An expression of unease flickered on Hilary Mould’s rotted features. Nurd picked up on it immediately.
“Ah, she didn’t mention that, did she? She didn’t tell you that she’d been cast aside by her master. We are stronger than she is, and we always have been. You’ve been tricked, Mr. Mould. When the Shadows come, your alliance with her won’t save you. If you do get eternal life out of this, you’ll spend it in nothingness with the Shadows pressing down on you, and if I were you, I’d rather have no life at all.”
Hilary Mould’s confidence was crumbling, just as his body was. He wanted to convince himself that Nurd was telling lies, but he could not. Nurd’s words had the weight of truth to them.
“She was only ever using you,” said Nurd. “That’s what she does. She’s clever and ruthless. When she’s finished using you—and that should be pretty soon, I think—she’ll cast you to the Shadows, and you’ll wish you had just toddled off and died properly years ago instead of hanging about in old shops in the hope of ruling the world someday.”
By now, Hilary Mould had no doubts left.
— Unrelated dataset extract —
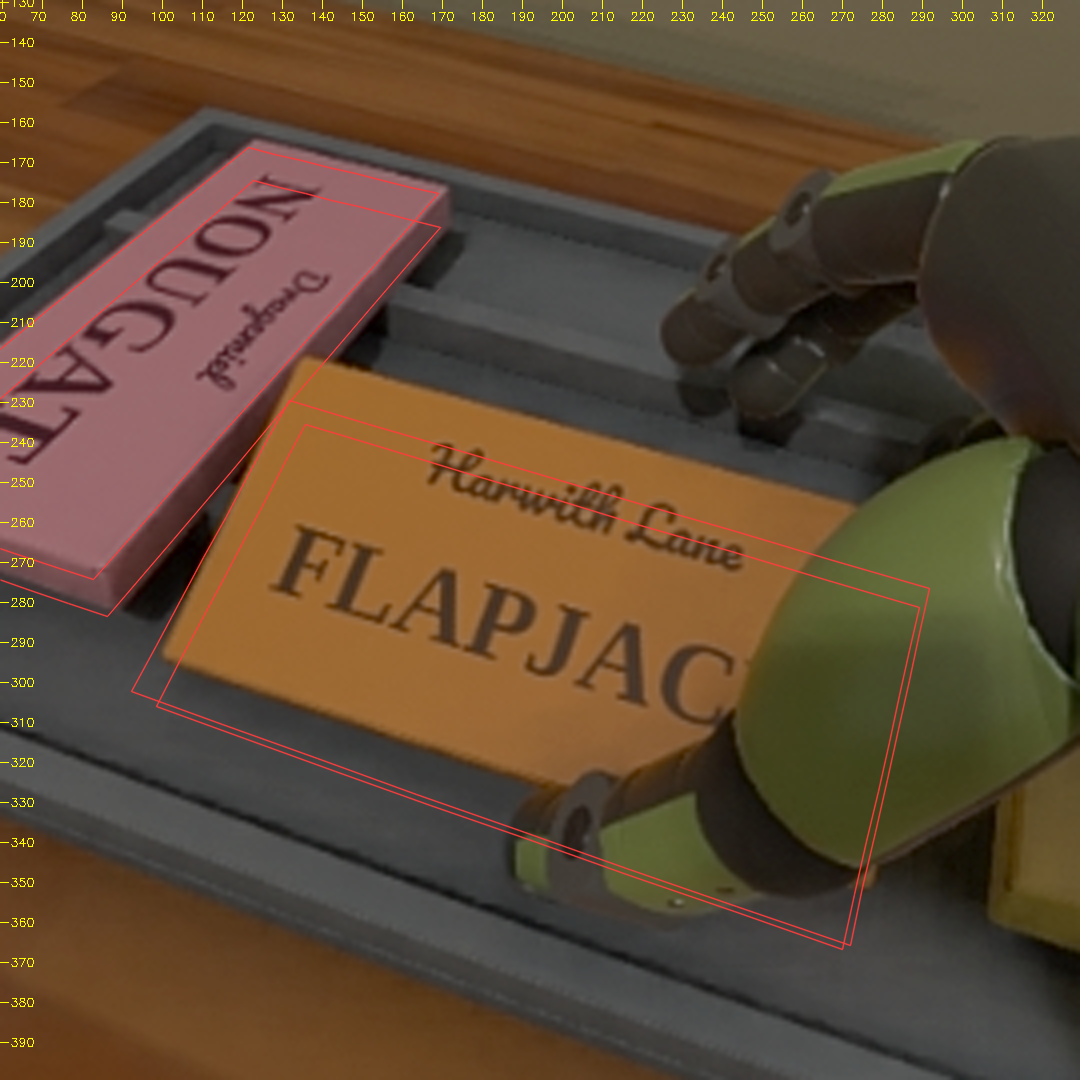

Nurd was right.
“The engine,” said Hilary Mould as the dreadfulness of his fate became clear to him. “The engine must be turned off.”
“How?” said Nurd.
But before Hilary Mould could reply, his lower jaw dropped to the floor. He knelt to retrieve it, but his left leg shattered below the knee and he toppled sideways. Samuel ran to him. He was thinking of Crudford. If Crudford could find Mrs. Abernathy’s heart and steal it away, the force powering the engine would be gone, and the Shadows would not be able to escape from their world into this one.
“Where is the heart, Mr. Mould?” said Samuel. “Tell us, please!”
Hilary Mould had only one finger left. He slowly unbent it from his fist, but before he could point it the grotto behind him began to fall apart. Samuel barely had time to get out of the way before the heavy stones fell on Hilary Mould, turning him to dust.
Samuel’s ears rang from the sound of the clashing stones. His eyes and mouth were filled with dry matter, some of it almost certainly bits of Hilary Mould. He spat them out.
There was a thumping noise in his head: the beating of a heart that was not his own. It was almost as though Mrs. Abernathy had already entered him, just as Hilary Mould had threatened. He tried to find the source of the sound. It was coming from the group of humans and nonhumans nearby.
It was coming from inside one of them.
The others seemed to realize it at the same time as Samuel. Slowly they moved away from one another—watching, listening—before grouping together again as they narrowed down the source, until at last a single figure was left standing alone, and the identity of Mrs. Abernathy’s host was revealed.